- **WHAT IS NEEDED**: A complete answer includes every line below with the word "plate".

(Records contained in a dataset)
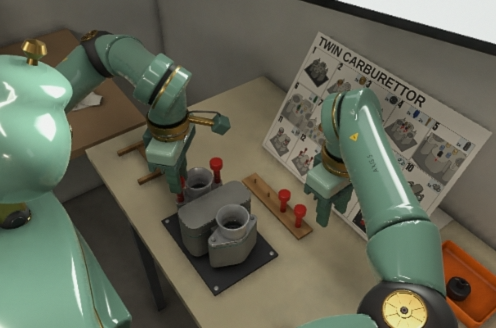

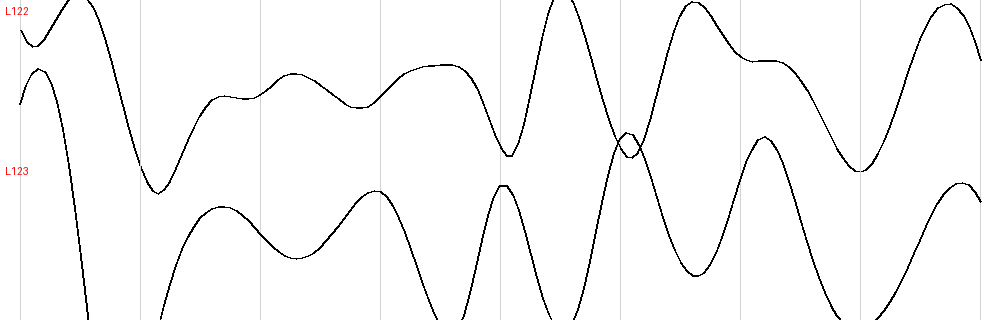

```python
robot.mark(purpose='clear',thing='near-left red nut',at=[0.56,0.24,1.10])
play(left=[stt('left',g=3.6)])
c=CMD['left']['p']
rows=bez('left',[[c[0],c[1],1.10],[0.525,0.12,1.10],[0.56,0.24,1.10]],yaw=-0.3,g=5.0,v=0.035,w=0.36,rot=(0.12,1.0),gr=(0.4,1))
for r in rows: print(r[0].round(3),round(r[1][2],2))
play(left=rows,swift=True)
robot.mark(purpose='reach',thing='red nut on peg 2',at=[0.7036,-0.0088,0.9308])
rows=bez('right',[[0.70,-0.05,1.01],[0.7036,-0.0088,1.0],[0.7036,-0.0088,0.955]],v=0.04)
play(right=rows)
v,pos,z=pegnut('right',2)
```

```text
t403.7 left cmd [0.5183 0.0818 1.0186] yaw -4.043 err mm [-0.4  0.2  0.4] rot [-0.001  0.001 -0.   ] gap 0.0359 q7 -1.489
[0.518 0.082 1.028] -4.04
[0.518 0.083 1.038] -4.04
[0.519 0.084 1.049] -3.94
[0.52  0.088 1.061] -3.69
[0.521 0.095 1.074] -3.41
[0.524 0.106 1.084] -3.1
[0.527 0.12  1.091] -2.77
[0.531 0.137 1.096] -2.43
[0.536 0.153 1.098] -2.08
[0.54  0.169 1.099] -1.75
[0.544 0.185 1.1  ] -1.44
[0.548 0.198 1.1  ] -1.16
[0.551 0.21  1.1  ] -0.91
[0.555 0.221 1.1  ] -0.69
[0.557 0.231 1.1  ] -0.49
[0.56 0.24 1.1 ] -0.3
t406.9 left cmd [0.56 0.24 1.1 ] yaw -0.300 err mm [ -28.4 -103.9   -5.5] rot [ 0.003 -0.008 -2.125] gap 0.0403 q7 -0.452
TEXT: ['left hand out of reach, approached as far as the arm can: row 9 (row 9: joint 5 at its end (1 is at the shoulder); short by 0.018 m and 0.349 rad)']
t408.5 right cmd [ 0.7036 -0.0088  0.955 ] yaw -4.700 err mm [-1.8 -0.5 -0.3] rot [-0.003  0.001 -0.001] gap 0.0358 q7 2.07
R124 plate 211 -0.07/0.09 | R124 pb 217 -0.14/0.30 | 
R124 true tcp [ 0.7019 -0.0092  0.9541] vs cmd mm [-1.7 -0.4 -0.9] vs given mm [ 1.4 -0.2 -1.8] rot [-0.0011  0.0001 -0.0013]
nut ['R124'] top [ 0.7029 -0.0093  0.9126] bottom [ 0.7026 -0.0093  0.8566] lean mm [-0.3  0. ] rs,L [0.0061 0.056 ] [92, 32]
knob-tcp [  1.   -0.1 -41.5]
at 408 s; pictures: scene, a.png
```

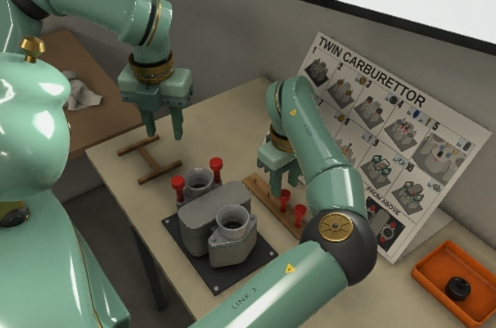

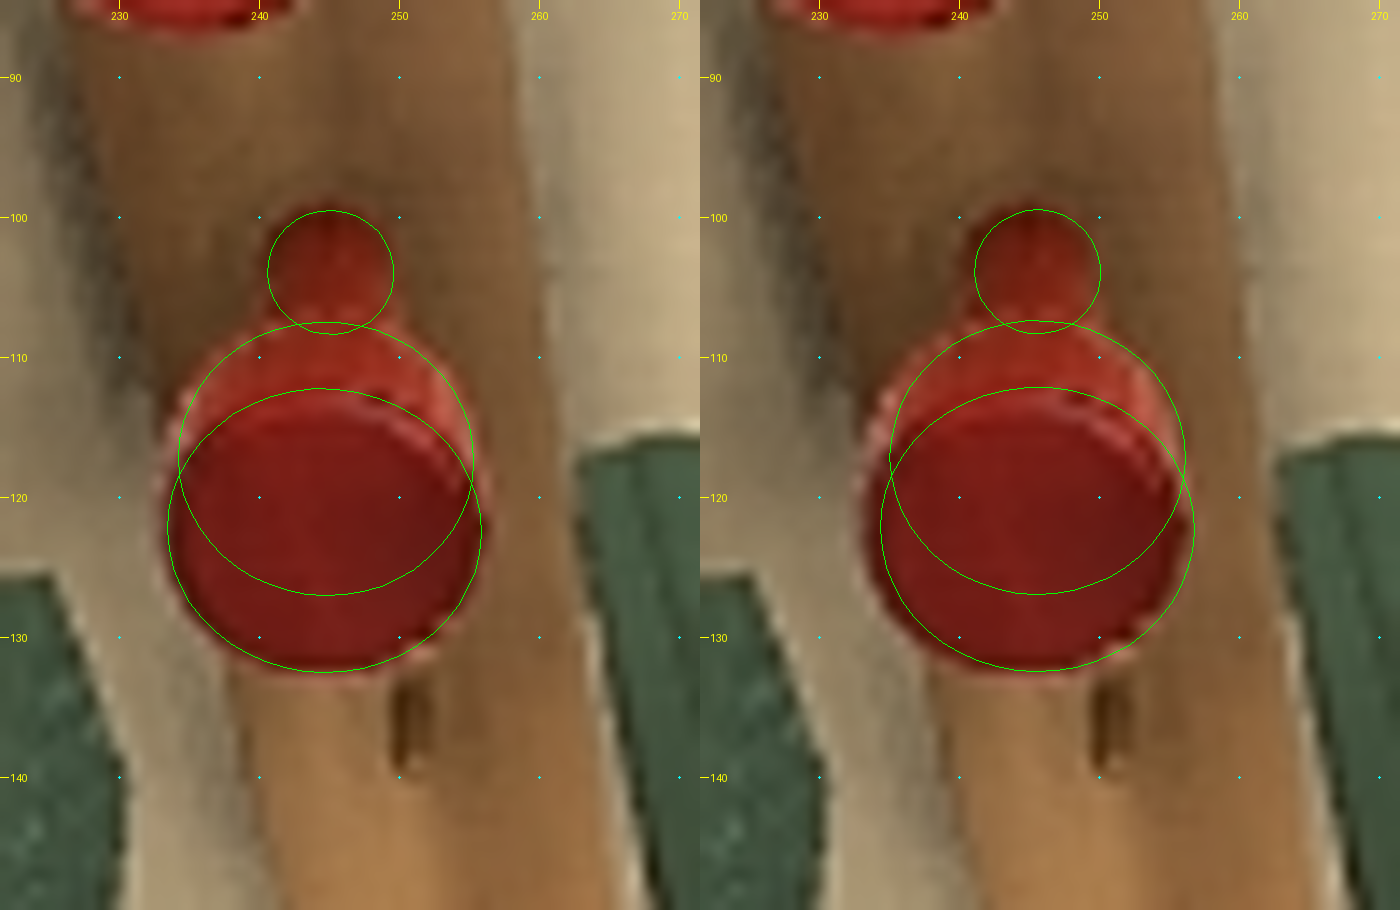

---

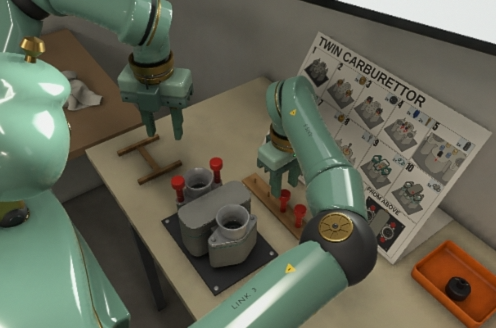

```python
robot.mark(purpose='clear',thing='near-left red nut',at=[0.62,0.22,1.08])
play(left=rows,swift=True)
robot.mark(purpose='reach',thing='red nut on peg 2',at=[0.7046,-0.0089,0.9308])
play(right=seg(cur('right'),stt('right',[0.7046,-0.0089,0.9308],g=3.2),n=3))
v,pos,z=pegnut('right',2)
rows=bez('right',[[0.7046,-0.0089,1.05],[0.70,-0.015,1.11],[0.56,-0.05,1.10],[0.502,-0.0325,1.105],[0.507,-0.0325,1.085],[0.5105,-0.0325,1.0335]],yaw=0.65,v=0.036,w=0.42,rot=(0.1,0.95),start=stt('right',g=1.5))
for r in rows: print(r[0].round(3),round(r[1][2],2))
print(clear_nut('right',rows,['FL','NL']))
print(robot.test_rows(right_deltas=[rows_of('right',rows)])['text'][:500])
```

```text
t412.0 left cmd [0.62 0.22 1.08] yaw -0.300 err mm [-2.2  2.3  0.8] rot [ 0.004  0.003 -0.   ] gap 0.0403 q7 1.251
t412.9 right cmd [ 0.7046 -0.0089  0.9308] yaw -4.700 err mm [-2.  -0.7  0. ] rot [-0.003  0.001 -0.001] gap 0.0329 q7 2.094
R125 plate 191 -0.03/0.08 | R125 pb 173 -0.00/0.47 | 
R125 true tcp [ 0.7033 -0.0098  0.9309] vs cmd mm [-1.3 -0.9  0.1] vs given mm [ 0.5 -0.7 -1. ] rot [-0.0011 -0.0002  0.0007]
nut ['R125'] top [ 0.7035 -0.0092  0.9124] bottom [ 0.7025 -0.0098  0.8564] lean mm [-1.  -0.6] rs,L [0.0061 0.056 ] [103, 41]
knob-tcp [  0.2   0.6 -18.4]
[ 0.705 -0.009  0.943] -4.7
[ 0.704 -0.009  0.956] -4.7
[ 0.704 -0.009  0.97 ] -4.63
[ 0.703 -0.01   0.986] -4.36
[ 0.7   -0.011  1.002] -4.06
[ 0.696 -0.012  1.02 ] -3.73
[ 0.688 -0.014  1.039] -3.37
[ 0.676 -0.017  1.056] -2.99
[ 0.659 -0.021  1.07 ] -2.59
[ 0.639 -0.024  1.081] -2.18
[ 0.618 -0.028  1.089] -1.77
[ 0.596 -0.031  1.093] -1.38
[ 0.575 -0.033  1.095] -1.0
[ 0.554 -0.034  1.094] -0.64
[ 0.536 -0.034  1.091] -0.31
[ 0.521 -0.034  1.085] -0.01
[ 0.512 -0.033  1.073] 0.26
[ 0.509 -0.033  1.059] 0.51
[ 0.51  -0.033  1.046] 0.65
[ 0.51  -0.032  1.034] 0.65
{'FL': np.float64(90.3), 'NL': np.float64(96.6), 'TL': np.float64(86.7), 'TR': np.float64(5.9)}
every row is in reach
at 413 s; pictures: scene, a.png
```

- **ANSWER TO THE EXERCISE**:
R124 plate 211 -0.07/0.09 | R124 pb 217 -0.14/0.30 | 
R125 plate 191 -0.03/0.08 | R125 pb 173 -0.00/0.47 | 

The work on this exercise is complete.